The film opens in Macclesfield in 1973, with pale teenage dreamer Curtis in love with glam rock, striking Iggy poses in his bedroom mirror. He has a distinct literary bent, too: his bedroom is stacked with Burroughs and Ballard paperbacks and files for his poetry, songs and planned novels. He’s a lover rather than a geeky loner: meeting his mate’s girlfriend Deborah, he quotes Wordsworth at her, and she’s hooked. They marry, but before long, his literary and musical dreams are brought down to earth by the day job at the Employment Exchange, and eventually the pram in the hall.
When punk happens, Curtis and his friends form Warsaw, then Joy Division. They meet manager Rob Gretton (a scene-stealingly abrasive Toby Kebbell), sign to the new label set up by local TV presenter Tony Wilson (Craig Parkinson, less clownish than Steve Coogan in the Winterbottom film), and record the Unknown Pleasures album. But while Joy Division is going places, Curtis’ own life falls apart. He’s diagnosed with epilepsy and prescribed a punishing regime of medication. He becomes increasingly estranged from Deborah and starts an affair with Annik Honoré (Alexandra Maria Lara), a Belgian fanzine writer who represents all the exotic European ‘otherness’ that he yearns for.
Corbijn was one of the leading NME photographers in the late-’70s, who made a major contribution to the look and image of Joy Division. He’s recaptured some of that feel in this black-and-white film – beautifully shot by Martin Ruhe – but he’s also captured an era of British life that now looks oddly distant. There’s neither glamour in the film, nor fake grim-up-North dourness, but a profound sense of the everyday that the inexperienced Curtis couldn’t quite handle. Control is a trenchant, intelligent exercise in stripping away the many myths surrounding both Curtis and the music world generally.

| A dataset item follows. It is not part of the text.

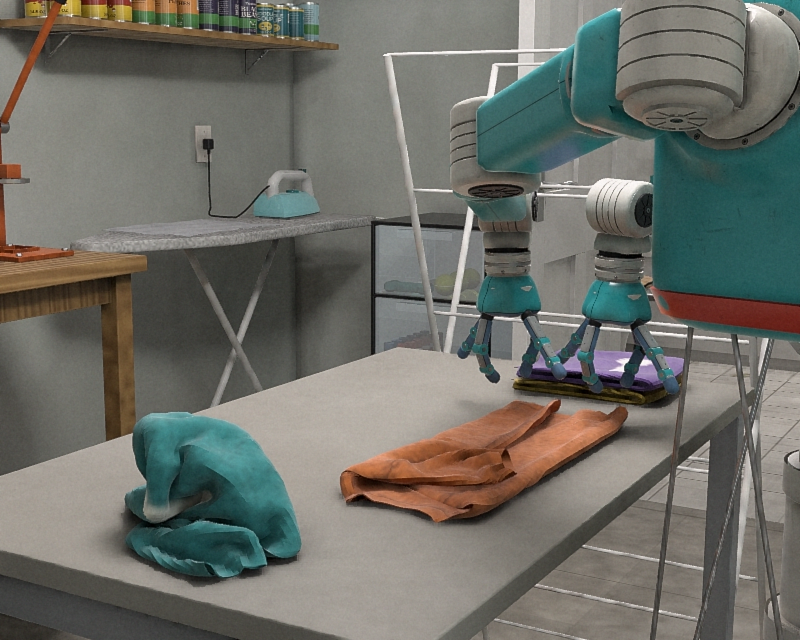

But it’s also a film that Joy Division and New Order fans will relish, even though some of the characterisations aren’t all that flattering: James Anthony Pearson, as Bernard Sumner, comes across as a callow geek, and Joe Anderson’s Hooky is a study in terse belligerence. There’s also a terrific cameo by John Cooper Clarke, barking out his “Evidently Chicken Town” with the same wiry urgency as ever.
Whether or not this film is strictly accurate about Curtis’ life and death, it certainly has the ring of intimacy. It also gives a sensitive account of what it’s like to be the woman left out of the picture when the boys go pursuing dreams. Though hers is essentially a supporting role, Samantha Morton is extremely affecting as Deborah. With the recent death of Tony Wilson making it even more poignant, Control is one of the best films about music made in a long time.